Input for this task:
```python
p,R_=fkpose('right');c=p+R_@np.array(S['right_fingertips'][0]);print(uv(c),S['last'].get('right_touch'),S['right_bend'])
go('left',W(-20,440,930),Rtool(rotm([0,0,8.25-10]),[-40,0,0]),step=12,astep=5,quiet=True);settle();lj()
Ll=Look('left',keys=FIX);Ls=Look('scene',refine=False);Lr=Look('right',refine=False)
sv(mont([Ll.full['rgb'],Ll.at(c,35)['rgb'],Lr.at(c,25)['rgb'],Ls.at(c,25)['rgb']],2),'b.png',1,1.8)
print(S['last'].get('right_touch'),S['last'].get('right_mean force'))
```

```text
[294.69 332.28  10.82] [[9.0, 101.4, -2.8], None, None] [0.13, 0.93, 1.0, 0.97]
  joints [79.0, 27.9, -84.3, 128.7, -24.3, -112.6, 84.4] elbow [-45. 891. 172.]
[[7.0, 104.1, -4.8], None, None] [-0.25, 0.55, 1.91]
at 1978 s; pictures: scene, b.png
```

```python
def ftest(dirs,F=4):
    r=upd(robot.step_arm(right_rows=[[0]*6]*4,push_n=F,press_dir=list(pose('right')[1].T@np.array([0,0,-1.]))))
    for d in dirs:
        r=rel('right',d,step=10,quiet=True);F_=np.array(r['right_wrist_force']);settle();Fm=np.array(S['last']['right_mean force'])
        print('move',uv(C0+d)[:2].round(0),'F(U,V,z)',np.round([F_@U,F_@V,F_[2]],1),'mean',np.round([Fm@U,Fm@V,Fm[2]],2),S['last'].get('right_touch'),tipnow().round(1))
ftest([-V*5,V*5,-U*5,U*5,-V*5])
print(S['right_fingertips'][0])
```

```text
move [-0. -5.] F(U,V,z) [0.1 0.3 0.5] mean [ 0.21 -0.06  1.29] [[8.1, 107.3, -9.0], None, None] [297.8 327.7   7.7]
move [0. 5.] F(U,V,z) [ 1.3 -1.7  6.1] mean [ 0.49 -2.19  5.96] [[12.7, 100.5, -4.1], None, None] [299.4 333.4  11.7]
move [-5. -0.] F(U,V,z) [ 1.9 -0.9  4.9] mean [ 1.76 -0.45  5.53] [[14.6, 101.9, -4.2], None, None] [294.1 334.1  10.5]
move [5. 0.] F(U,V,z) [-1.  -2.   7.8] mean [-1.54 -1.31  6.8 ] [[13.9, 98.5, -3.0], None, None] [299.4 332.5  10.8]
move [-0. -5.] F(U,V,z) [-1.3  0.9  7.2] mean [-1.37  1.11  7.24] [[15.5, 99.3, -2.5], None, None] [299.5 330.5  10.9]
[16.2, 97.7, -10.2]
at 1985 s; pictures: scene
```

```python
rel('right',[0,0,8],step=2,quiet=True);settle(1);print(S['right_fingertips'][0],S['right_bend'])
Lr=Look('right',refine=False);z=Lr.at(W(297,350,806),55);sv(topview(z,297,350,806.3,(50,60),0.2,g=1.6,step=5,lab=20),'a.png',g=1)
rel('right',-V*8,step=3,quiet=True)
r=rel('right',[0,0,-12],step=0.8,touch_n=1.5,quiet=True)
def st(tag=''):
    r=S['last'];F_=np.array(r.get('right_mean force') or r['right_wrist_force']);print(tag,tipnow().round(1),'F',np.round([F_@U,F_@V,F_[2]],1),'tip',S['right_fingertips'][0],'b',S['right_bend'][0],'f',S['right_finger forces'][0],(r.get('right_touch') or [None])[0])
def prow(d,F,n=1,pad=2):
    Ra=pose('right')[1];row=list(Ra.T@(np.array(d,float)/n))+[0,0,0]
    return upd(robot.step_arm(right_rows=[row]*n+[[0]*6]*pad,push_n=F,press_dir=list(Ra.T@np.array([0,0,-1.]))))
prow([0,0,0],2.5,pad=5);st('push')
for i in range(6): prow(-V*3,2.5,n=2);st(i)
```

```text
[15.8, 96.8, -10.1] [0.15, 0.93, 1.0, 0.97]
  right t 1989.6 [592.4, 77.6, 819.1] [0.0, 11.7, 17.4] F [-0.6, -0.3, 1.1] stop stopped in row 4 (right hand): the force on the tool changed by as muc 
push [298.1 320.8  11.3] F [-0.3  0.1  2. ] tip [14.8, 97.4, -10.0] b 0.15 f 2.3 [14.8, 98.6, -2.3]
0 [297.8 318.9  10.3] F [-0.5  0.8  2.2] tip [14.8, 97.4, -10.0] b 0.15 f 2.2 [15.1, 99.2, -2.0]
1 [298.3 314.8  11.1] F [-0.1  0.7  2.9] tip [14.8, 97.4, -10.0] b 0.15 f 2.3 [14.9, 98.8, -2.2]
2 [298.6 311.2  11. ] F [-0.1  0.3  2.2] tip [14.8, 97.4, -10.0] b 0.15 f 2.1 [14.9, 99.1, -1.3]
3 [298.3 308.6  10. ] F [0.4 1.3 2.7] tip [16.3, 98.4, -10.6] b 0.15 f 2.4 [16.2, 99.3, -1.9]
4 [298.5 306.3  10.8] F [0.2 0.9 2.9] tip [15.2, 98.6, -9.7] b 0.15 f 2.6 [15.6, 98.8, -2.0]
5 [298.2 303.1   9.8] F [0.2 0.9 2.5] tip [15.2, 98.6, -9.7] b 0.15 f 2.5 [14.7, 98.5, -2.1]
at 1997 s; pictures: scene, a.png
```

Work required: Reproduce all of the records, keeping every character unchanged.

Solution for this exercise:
```python
p,R_=fkpose('right');c=p+R_@np.array(S['right_fingertips'][0]);print(uv(c),S['last'].get('right_touch'),S['right_bend'])
go('left',W(-20,440,930),Rtool(rotm([0,0,8.25-10]),[-40,0,0]),step=12,astep=5,quiet=True);settle();lj()
Ll=Look('left',keys=FIX);Ls=Look('scene',refine=False);Lr=Look('right',refine=False)
sv(mont([Ll.full['rgb'],Ll.at(c,35)['rgb'],Lr.at(c,25)['rgb'],Ls.at(c,25)['rgb']],2),'b.png',1,1.8)
print(S['last'].get('right_touch'),S['last'].get('right_mean force'))
```

```text
[294.69 332.28  10.82] [[9.0, 101.4, -2.8], None, None] [0.13, 0.93, 1.0, 0.97]
  joints [79.0, 27.9, -84.3, 128.7, -24.3, -112.6, 84.4] elbow [-45. 891. 172.]
[[7.0, 104.1, -4.8], None, None] [-0.25, 0.55, 1.91]
at 1978 s; pictures: scene, b.png
```

```python
def ftest(dirs,F=4):
    r=upd(robot.step_arm(right_rows=[[0]*6]*4,push_n=F,press_dir=list(pose('right')[1].T@np.array([0,0,-1.]))))
    for d in dirs:
        r=rel('right',d,step=10,quiet=True);F_=np.array(r['right_wrist_force']);settle();Fm=np.array(S['last']['right_mean force'])
        print('move',uv(C0+d)[:2].round(0),'F(U,V,z)',np.round([F_@U,F_@V,F_[2]],1),'mean',np.round([Fm@U,Fm@V,Fm[2]],2),S['last'].get('right_touch'),tipnow().round(1))
ftest([-V*5,V*5,-U*5,U*5,-V*5])
print(S['right_fingertips'][0])
```

```text
move [-0. -5.] F(U,V,z) [0.1 0.3 0.5] mean [ 0.21 -0.06  1.29] [[8.1, 107.3, -9.0], None, None] [297.8 327.7   7.7]
move [0. 5.] F(U,V,z) [ 1.3 -1.7  6.1] mean [ 0.49 -2.19  5.96] [[12.7, 100.5, -4.1], None, None] [299.4 333.4  11.7]
move [-5. -0.] F(U,V,z) [ 1.9 -0.9  4.9] mean [ 1.76 -0.45  5.53] [[14.6, 101.9, -4.2], None, None] [294.1 334.1  10.5]
move [5. 0.] F(U,V,z) [-1.  -2.   7.8] mean [-1.54 -1.31  6.8 ] [[13.9, 98.5, -3.0], None, None] [299.4 332.5  10.8]
move [-0. -5.] F(U,V,z) [-1.3  0.9  7.2] mean [-1.37  1.11  7.24] [[15.5, 99.3, -2.5], None, None] [299.5 330.5  10.9]
[16.2, 97.7, -10.2]
at 1985 s; pictures: scene
```

```python
rel('right',[0,0,8],step=2,quiet=True);settle(1);print(S['right_fingertips'][0],S['right_bend'])
Lr=Look('right',refine=False);z=Lr.at(W(297,350,806),55);sv(topview(z,297,350,806.3,(50,60),0.2,g=1.6,step=5,lab=20),'a.png',g=1)
rel('right',-V*8,step=3,quiet=True)
r=rel('right',[0,0,-12],step=0.8,touch_n=1.5,quiet=True)
def st(tag=''):
    r=S['last'];F_=np.array(r.get('right_mean force') or r['right_wrist_force']);print(tag,tipnow().round(1),'F',np.round([F_@U,F_@V,F_[2]],1),'tip',S['right_fingertips'][0],'b',S['right_bend'][0],'f',S['right_finger forces'][0],(r.get('right_touch') or [None])[0])
def prow(d,F,n=1,pad=2):
    Ra=pose('right')[1];row=list(Ra.T@(np.array(d,float)/n))+[0,0,0]
    return upd(robot.step_arm(right_rows=[row]*n+[[0]*6]*pad,push_n=F,press_dir=list(Ra.T@np.array([0,0,-1.]))))
prow([0,0,0],2.5,pad=5);st('push')
for i in range(6): prow(-V*3,2.5,n=2);st(i)
```

```text
[15.8, 96.8, -10.1] [0.15, 0.93, 1.0, 0.97]
  right t 1989.6 [592.4, 77.6, 819.1] [0.0, 11.7, 17.4] F [-0.6, -0.3, 1.1] stop stopped in row 4 (right hand): the force on the tool changed by as muc 
push [298.1 320.8  11.3] F [-0.3  0.1  2. ] tip [14.8, 97.4, -10.0] b 0.15 f 2.3 [14.8, 98.6, -2.3]
0 [297.8 318.9  10.3] F [-0.5  0.8  2.2] tip [14.8, 97.4, -10.0] b 0.15 f 2.2 [15.1, 99.2, -2.0]
1 [298.3 314.8  11.1] F [-0.1  0.7  2.9] tip [14.8, 97.4, -10.0] b 0.15 f 2.3 [14.9, 98.8, -2.2]
2 [298.6 311.2  11. ] F [-0.1  0.3  2.2] tip [14.8, 97.4, -10.0] b 0.15 f 2.1 [14.9, 99.1, -1.3]
3 [298.3 308.6  10. ] F [0.4 1.3 2.7] tip [16.3, 98.4, -10.6] b 0.15 f 2.4 [16.2, 99.3, -1.9]
4 [298.5 306.3  10.8] F [0.2 0.9 2.9] tip [15.2, 98.6, -9.7] b 0.15 f 2.6 [15.6, 98.8, -2.0]
5 [298.2 303.1   9.8] F [0.2 0.9 2.5] tip [15.2, 98.6, -9.7] b 0.15 f 2.5 [14.7, 98.5, -2.1]
at 1997 s; pictures: scene, a.png
```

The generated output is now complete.